As part of the draconian austerity terms of the bailout agreements with Greece’s troika of lenders (the European Central Bank, the International Monetary Fund and the European Commission), the Greek government has been forced to reduce the number of public sector employees. Part of this reduction process are the so-called ‘suspension’ and ‘mobility’ schemes, according to which civil servants and public sector employees are suspended, receiving 75 per cent of their basic salary for a few months and then either moved to another position or simply laid-off. The continuation of the loan payments by the troika is dependent upon accomplishing specific numbers of suspensions and layoffs.
Greek universities have been included in this process, despite being notoriously understaffed. More than 1,300 university employees (administrative personnel, guards, etc.) are going to be suspended, with more than half of them facing eventual lay-off. Greece’s two oldest universities, the University of Athens and the National Technical University have received the heaviest blows. For example, the University of Athens will lose 498 of its 1,337 employees in technical and administrative positions. Whole departments such as the Physics Department, the Chemistry Department, the Informatics and Communication Department will be left with no administrative personnel at all.
These suspensions and layoffs will totally cripple universities’ ability to function properly. Libraries will be left without librarians. University campuses will be left without guards for their entrances. Research funding will be lost because of the absence of staff to handle applications.
These layoffs came after three years of reduced budgets (some universities find it difficult to pay their electricity bills), slashing of funding for adjunct faculty members, prolonged delays (more than three years on average) in appointing elected faculty members, and forced department closures. The current attack follows the introduction of aggressive neo-liberal reforms that have drastically reduced student participation and undermined democratic procedure within Greek universities, in line with the ‘Bologna Process’.
As a reaction, the administrative personnel unions have called for mass strikes.
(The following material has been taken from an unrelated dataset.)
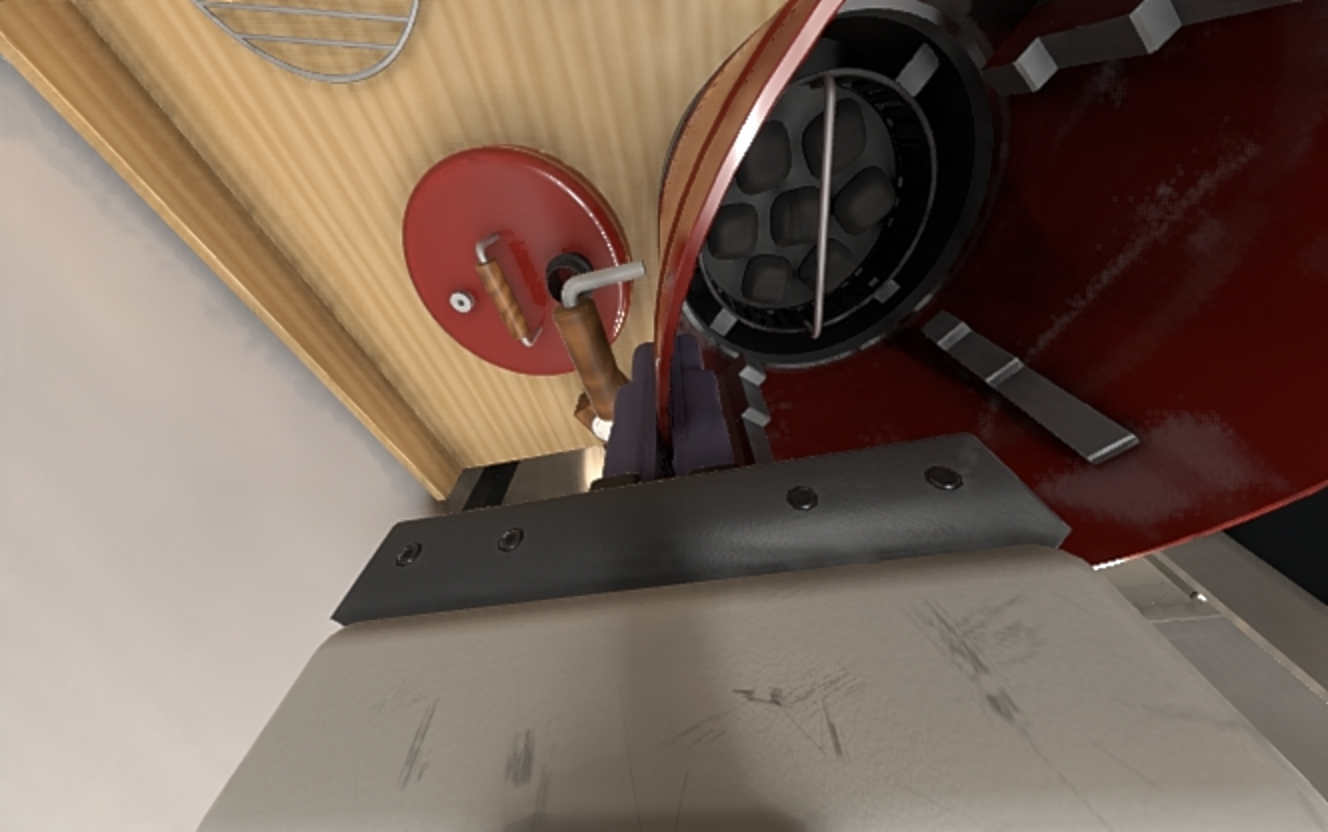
The University of Athens and the National Technical University have been closed since the beginning of September, and there have been no exams, classes, enrolments. In other universities that have been affected by the suspensions/layoffs there have been prolonged strikes.
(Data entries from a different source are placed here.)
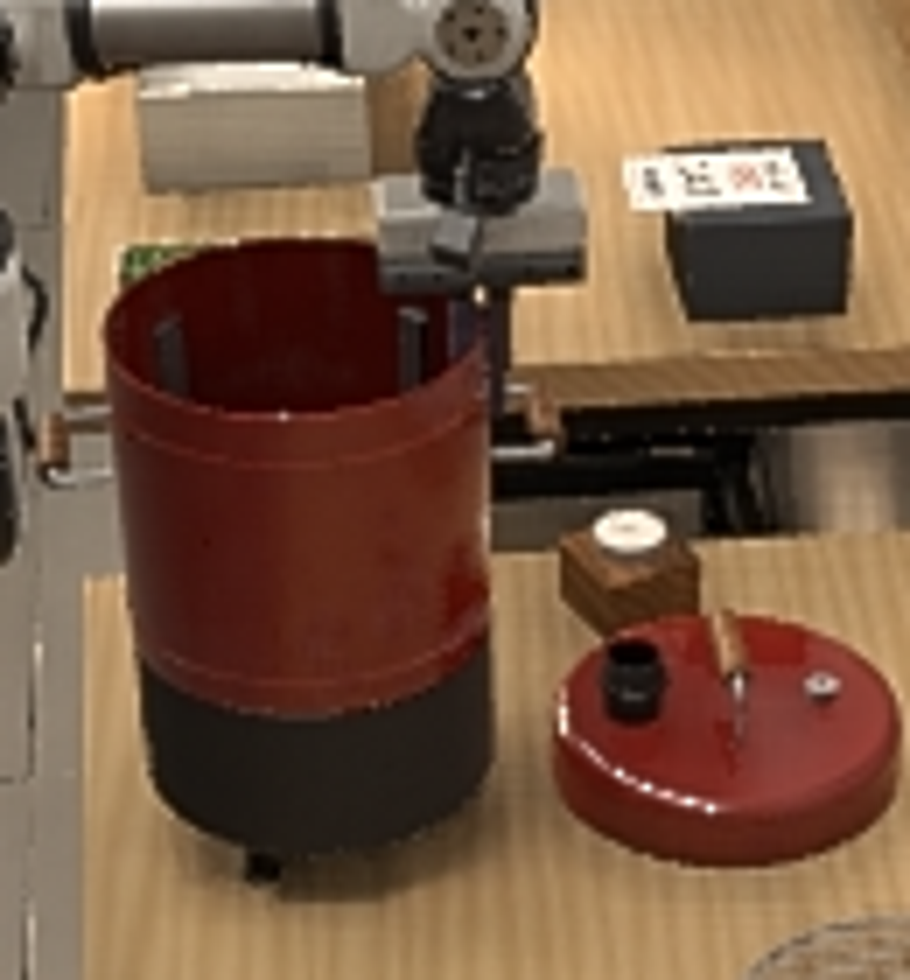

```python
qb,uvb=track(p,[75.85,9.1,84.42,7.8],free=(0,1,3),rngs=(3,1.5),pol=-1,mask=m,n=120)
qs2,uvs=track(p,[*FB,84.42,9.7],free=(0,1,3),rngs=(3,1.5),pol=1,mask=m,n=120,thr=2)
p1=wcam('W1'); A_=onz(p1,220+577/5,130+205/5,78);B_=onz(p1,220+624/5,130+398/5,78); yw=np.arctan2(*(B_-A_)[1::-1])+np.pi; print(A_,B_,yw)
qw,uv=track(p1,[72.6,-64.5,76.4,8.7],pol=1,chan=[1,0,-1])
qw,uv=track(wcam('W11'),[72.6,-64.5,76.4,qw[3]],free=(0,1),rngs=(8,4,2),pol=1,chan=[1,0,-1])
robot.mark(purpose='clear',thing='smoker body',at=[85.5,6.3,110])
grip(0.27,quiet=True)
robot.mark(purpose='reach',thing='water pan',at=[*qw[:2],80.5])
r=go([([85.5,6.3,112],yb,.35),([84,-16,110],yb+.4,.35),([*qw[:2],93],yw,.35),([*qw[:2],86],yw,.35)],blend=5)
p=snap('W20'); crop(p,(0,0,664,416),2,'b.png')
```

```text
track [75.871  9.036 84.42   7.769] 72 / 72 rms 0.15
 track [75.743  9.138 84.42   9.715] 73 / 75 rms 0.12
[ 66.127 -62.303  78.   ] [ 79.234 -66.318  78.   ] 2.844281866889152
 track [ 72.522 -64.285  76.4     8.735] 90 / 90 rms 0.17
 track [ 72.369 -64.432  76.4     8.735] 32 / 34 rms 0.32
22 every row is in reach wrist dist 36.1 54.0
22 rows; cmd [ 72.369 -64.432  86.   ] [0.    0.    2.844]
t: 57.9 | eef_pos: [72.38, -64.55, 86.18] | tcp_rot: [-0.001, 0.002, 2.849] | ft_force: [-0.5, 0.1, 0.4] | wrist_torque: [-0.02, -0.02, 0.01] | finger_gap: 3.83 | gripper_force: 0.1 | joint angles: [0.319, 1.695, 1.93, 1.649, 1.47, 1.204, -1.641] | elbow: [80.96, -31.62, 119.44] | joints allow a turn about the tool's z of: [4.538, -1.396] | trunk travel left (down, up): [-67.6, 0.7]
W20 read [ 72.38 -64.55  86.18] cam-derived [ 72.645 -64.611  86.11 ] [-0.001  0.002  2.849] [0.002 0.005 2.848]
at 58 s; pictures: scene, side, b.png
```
The Greek government has attempted to use students as a means to put pressure on the unions. However, student unions have called for mass occupations of university buildings in support of the striking employees and against what is being perceived as the dismantling and potential privatisation of higher education. University teachers’ unions have also staged prolonged strikes.
The Ministry of Education has adopted an extreme authoritarian and disciplinary attitude. It has initiated the disciplinary process that might lead to firing of 278 employees that refused to be part of the selection process for the suspensions, invoking their right not to participate in administrative processes when on strike. It has taken the issue to court, demanding the strike be declared illegal. However, the unions are defying the court order. As a response, the government has announced it will even use riot police to open universities, if it needs to.
The only allies of the government have been the student sections of the New Democracy party that has tried – without success – to initiate an ‘Open Universities’ movement and the university councils, new oligarchic governing bodies introduced as part of the latest wave of neo-liberal reforms.
The announcement of the preliminary list of employees to be suspended made everyone realise it would be practically impossible for universities to function properly if they’re implemented. The Senates of the University of Athens and the Aristotle University of Thessaloniki have resigned in protest. Students are insisting in their occupations.
At this moment, we are at a crucial stage of the struggle. It is not only a struggle against layoffs. It is a struggle to defend public higher education as a social right against privatisation and commodification. It is a struggle to defend higher education as a democratic social and political space against the neo-liberal authoritarianism. This struggle needs all the support and solidarity it can get.